(MENAFN- The Peninsula) Iraqi Kurdish peshmerga fighters and moderate Syrian rebels bombarded Islamic State positions in Kobane yesterday, but it remained unclear if their arrival would definitively turn the tide in the battle for the besieged Syrian border town.
Kobane has become a symbolic test of the US-led coalition's ability to halt the advance of Islamic State, which has poured weapons and fighters into its bid to take the town in an assault that has lasted more than a month.
The battle has also deflected attention from significant gains elsewhere in Syria by Islamic State, which has seized two gas fields within a week from President Bashar Al Assad's forces in the centre of the country.
The arrival in Kobane of the peshmerga and additional Free Syrian Army (FSA) fighters in recent days marks an escalation in efforts to defend the town after weeks of US-led air strikes slowed but did not reverse the Islamists' advance.
White smoke billowed into the sky as peshmerga and FSA fighters appeared to combine forces, raining cannon and mortar fire down on Islamic State positions to the west of Kobane, a witness said.
An estimated 150 Iraqi Kurdish fighters crossed into Kobane with arms and ammunition from Turkey late on Friday, the first time Ankara has allowed reinforcements to reach the town.
"(Their) heavy weapons have been a key reinforcement for us. At the moment they're mostly fighting on the western front, there's also FSA there too," said Meryem Kobane, a commander with the YPG, the main Syrian Kurdish armed group in Kobane.

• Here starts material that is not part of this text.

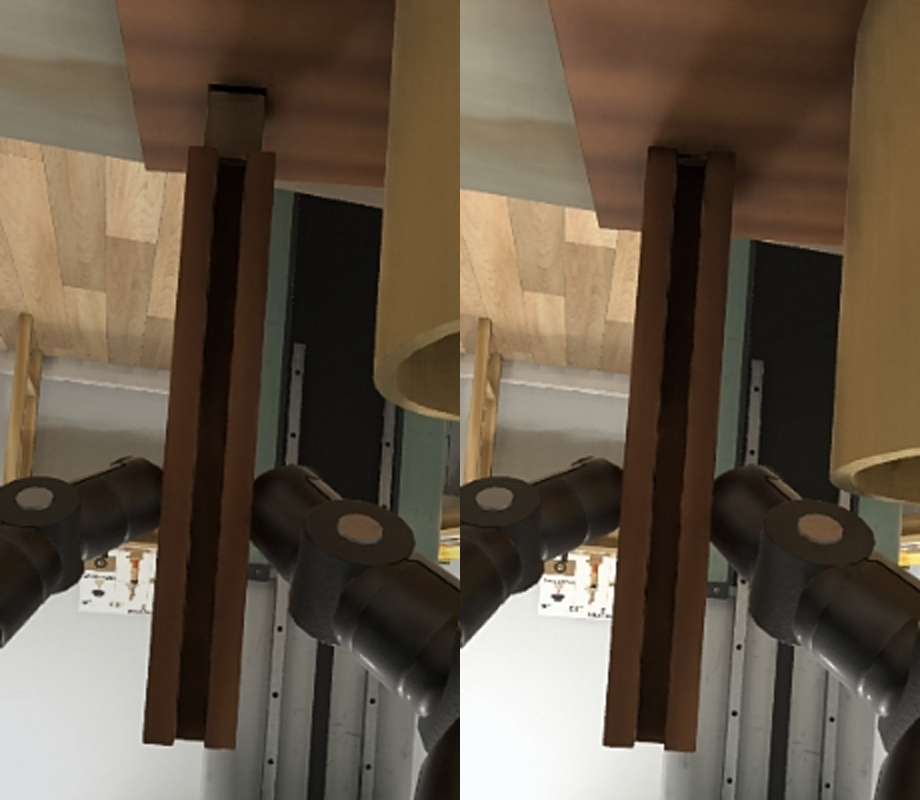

She said fierce fighting was also continuing in eastern and southern parts of the city.
The peshmerga - formally part of the Iraqi army - have deployed behind Syrian Kurdish forces and are supporting them with artillery and mortar fire, according to Ersin Caksu, a journalist inside Kobane. The fiercest fighting was taking place in the south and east, areas where the newly arrived reinforcements were not deployed, he said.

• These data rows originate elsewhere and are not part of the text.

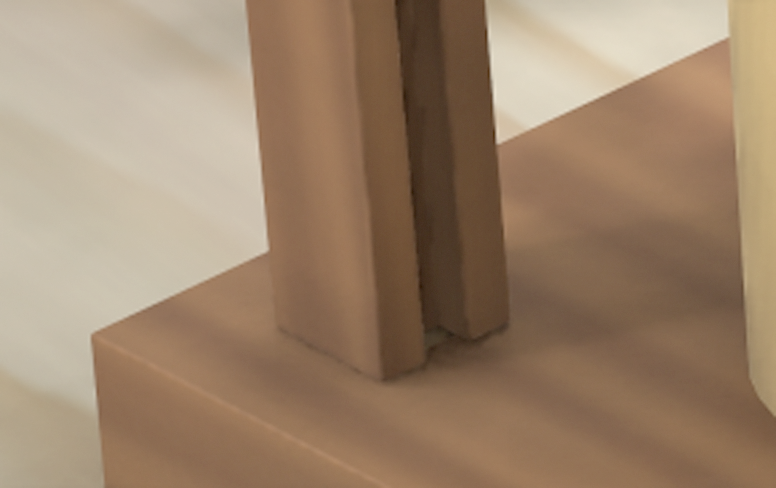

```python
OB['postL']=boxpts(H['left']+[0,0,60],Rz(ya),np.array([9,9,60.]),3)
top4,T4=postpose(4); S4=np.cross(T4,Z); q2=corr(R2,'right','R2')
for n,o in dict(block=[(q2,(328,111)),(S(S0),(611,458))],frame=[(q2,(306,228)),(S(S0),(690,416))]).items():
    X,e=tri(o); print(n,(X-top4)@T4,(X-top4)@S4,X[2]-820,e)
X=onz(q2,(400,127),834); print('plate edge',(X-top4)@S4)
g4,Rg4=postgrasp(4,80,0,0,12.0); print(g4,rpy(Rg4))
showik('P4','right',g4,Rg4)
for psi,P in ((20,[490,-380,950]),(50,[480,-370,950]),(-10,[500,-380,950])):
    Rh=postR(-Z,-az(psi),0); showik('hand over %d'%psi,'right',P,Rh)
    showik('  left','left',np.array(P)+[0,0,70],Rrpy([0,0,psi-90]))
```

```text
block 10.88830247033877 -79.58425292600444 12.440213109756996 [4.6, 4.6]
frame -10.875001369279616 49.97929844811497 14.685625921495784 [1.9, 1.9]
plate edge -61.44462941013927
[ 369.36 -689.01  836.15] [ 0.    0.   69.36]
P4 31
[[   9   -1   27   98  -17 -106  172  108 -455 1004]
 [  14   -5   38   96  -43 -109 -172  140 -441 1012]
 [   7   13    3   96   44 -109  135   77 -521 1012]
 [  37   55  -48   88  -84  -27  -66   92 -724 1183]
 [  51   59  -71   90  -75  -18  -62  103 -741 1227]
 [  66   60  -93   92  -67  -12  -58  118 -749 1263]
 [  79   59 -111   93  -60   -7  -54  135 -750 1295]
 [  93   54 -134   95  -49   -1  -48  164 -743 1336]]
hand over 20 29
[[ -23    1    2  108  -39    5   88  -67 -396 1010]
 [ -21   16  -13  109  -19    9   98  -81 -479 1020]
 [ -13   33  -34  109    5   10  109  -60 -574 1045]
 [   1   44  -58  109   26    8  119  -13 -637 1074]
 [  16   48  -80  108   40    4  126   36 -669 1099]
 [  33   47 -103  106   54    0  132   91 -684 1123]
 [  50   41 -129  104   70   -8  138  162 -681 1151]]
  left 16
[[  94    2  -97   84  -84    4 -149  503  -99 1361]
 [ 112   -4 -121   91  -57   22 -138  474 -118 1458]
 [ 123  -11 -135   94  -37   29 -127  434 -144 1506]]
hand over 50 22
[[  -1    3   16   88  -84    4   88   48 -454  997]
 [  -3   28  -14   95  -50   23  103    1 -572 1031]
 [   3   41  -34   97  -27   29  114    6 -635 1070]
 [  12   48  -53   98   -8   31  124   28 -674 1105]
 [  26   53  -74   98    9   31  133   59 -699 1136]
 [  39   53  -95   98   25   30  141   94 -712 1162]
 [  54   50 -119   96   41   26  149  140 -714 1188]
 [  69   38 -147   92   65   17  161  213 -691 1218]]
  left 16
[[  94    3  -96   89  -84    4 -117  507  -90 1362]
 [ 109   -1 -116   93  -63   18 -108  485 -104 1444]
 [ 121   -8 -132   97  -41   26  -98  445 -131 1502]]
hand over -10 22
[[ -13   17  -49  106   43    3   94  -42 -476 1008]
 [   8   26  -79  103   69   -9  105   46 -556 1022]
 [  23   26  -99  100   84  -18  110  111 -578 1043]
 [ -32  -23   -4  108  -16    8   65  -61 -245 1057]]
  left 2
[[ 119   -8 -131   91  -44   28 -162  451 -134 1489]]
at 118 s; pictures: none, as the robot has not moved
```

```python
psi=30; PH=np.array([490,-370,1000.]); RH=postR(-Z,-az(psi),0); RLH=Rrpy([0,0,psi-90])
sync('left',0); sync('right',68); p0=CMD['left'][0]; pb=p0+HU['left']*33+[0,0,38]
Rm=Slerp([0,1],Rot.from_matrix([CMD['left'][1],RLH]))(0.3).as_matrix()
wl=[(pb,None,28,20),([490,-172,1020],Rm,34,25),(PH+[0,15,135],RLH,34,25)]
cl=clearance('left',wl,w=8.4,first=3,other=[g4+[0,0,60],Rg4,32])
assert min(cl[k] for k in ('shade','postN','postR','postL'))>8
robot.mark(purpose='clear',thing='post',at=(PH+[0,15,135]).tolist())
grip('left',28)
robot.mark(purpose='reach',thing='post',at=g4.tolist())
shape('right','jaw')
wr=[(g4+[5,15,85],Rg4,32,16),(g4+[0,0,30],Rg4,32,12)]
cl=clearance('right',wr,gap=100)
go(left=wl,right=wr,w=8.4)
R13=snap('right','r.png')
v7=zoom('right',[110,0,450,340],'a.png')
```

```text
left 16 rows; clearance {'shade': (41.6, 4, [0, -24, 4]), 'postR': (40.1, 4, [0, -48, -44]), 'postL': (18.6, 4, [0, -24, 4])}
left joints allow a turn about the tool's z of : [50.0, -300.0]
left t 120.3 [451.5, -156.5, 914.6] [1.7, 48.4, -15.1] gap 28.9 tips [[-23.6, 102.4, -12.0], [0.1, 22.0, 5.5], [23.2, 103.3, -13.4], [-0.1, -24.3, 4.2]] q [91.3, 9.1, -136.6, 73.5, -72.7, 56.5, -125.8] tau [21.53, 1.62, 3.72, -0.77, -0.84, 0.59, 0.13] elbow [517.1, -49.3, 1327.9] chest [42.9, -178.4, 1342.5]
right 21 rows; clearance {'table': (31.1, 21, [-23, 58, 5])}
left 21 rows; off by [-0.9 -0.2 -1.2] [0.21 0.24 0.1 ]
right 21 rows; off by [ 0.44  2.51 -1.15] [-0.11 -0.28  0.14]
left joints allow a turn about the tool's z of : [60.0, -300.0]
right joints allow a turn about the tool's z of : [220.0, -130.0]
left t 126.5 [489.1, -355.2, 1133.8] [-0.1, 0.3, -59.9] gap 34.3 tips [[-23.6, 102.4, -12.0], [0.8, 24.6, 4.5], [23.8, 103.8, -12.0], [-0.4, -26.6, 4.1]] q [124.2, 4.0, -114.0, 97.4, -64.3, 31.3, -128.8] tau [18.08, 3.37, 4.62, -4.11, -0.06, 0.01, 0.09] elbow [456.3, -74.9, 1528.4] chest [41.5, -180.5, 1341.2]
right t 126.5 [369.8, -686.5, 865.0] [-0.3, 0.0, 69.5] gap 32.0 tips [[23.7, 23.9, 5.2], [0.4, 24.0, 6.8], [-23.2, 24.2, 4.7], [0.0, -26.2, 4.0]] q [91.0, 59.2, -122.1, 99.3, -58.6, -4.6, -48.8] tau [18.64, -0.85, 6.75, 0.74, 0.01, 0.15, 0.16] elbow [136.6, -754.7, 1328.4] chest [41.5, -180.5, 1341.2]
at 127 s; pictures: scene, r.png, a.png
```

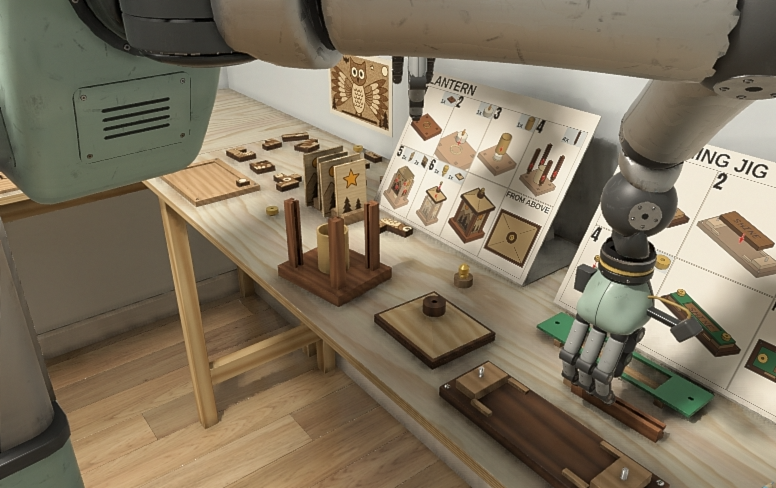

Islamic State fighters in Syria said yesterday they had taken control of a gas field in the central province of Homs.
The hardline Sunni Islamist group posted 18 photos on social media showing the Islamic State flag raised in the Jahar gas field as well as seized vehicles and weaponry, according to the SITE jihadist website monitoring service.

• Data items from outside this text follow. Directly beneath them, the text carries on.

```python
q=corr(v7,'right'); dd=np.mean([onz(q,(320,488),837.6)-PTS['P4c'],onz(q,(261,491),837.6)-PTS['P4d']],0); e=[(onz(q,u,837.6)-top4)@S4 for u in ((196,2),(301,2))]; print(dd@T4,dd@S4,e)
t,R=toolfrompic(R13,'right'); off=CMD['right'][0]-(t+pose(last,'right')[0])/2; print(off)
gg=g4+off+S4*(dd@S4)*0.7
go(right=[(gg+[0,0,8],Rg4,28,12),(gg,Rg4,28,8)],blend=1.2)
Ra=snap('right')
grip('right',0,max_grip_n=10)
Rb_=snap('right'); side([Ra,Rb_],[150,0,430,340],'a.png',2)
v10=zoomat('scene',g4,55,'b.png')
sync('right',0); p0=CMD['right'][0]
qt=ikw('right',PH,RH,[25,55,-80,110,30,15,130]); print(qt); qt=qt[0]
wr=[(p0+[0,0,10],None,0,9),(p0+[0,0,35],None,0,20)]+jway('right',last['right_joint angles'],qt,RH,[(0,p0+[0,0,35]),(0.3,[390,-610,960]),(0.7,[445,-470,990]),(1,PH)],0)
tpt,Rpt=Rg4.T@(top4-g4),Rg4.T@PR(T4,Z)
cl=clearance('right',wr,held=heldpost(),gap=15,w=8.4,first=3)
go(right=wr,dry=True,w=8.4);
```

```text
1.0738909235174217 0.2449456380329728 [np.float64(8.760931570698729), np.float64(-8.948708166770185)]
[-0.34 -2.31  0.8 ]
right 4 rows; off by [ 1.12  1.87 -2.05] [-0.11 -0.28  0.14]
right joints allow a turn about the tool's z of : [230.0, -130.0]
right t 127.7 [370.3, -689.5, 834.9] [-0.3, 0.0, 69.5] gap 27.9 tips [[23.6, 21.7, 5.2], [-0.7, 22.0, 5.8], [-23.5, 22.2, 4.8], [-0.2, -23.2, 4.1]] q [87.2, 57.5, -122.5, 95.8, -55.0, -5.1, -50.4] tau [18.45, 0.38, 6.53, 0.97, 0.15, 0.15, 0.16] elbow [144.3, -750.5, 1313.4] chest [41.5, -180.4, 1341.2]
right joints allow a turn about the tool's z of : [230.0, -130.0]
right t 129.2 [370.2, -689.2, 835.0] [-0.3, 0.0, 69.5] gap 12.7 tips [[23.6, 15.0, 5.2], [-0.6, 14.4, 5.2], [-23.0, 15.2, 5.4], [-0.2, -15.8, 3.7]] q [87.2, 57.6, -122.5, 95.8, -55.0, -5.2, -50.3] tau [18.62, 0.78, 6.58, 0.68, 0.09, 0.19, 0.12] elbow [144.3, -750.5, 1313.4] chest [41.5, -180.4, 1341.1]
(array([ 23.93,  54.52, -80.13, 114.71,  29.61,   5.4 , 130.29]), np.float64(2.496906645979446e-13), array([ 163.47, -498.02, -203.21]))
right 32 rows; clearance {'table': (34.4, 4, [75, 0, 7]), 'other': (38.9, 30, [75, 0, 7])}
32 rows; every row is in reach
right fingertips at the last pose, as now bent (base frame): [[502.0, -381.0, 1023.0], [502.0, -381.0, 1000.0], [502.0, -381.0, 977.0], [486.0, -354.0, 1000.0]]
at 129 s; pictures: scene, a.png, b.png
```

Islamic State fighters, who now hold up to a third of Syria as well as swathes of Iraq, took the larger Sha'ar gas field on October 30.
The report said Islamic State had seized two tanks, seven four-wheel drive cars and several heavy machine guns.
Yesterday, the UK-based Syrian Observatory for Human Rights said a Western-backed Syrian opposition group, the Hazzm movement, had lost positions and equipment including heavy weapons after being overrun by Al Qaeda-affiliated Nusra Front fighters in Idlib province, near the Turkish border.
Elsewhere, Islamic State jihadists beheaded eight Syrian rebels who had surrendered in a town on the border with Iraq last week despite pledges of an amnesty, a monitor said yesterday.
The Observatory said the men were executed and their bodies hung on makeshift crucifixes in Albu Kamal in the eastern province of Deir Ezzor.
"The men surrendered in Albu Kamal because the Islamic State had offered amnesty to people who fought them if they turned themselves in," Observatory director Rami Abdel Rahman said.
Instead, he said, the eight opposition fighters were beheaded and then hung from crosses.